La liberté de conscience permet de se faire sa propre opinion, opinion subjective mais nourrie de manière objective, qui ne sera pas issue d’une tentative de prosélytisme. Il s’agit de penser ce que l’on veut. La conscience, contrairement à l’opinion, n’est pas nourrie directement d’éléments extérieurs. La conscience apparaît plus libre, elle relève du for intérieur, alors que l’opinion est souvent nourrie par un autre jugement. Précisons toutefois que la conscience n’est jamais totalement libre car soumise inconsciemment et malgré tout à diverses sources d’influence.
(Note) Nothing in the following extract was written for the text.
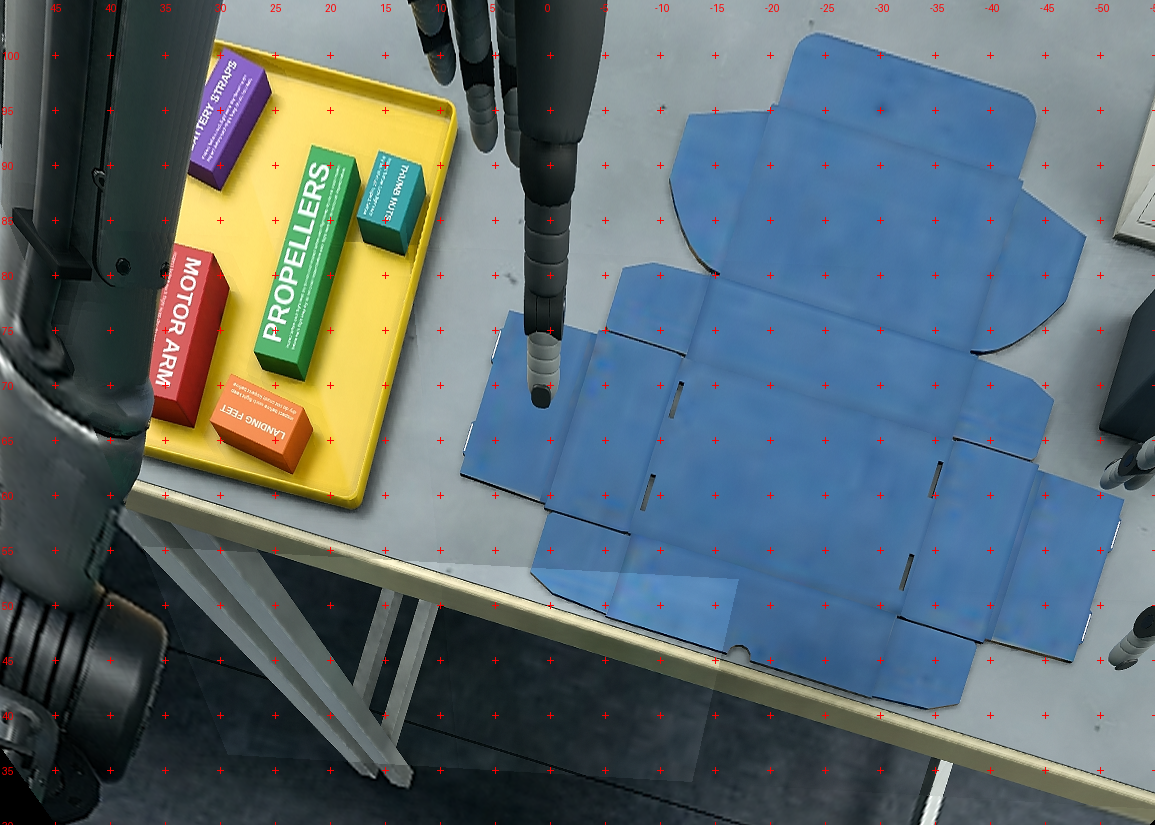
Quelques auteurs assimilent la liberté de conscience à la liberté de pensée. Pour certains, la liberté de conscience n’est qu’une composante parmi d’autres, des libertés de la pensée. J.A. Frowein 145 , par exemple, distingue la liberté de pensée de la liberté de conscience au niveau européen à propos de son interprétation de l’article 10 de la CESDHLF. Il explique que certaines obligations liées à la vie en société n’ont aucune incidence précise au plan de la conscience 146 . Quant à J. Robert et J. Duffar, eux assimilent plutôt la liberté de conscience à la liberté d’opinion à travers le droit d’avoir la religion de son choix, ou encore le droit de ne pas être défavorisé du fait de ses croyances 147 . Trois approches au moins de la notion ont été dégagées par la doctrine à partir des données du droit positif 148 .

La première conception, la plus restrictive, appréhende la liberté de conscience en tant que composante de la liberté religieuse, c’est-à-dire comme un droit pour l’individu de croire ou de ne pas croire en matière religieuse. Cette thèse est soutenue par J. Rivero, pour qui la liberté religieuse inclut à la fois la liberté de conscience, c’est-à-dire la liberté de choisir entre l’incroyance et l’adhésion à une religion parmi celles qui se proposent aux hommes, et la liberté des cultes, c’est-à-dire la liberté de la pratique individuelle et collective d’une religion 149 . La liberté de conscience n’inclurait donc pas la liberté d’opinion mais en découlerait, de par son rattachement à la religion. G. Lebreton a aussi choisi cette conception : la liberté religieuse revêt deux aspects distincts mais complémentaires : le droit de choisir et d’exprimer sa foi, ce qu’il appelle la liberté de conscience, mais aussi la liberté de se livrer aux rites et pratiques liés à la foi, à savoir la liberté du culte 150 .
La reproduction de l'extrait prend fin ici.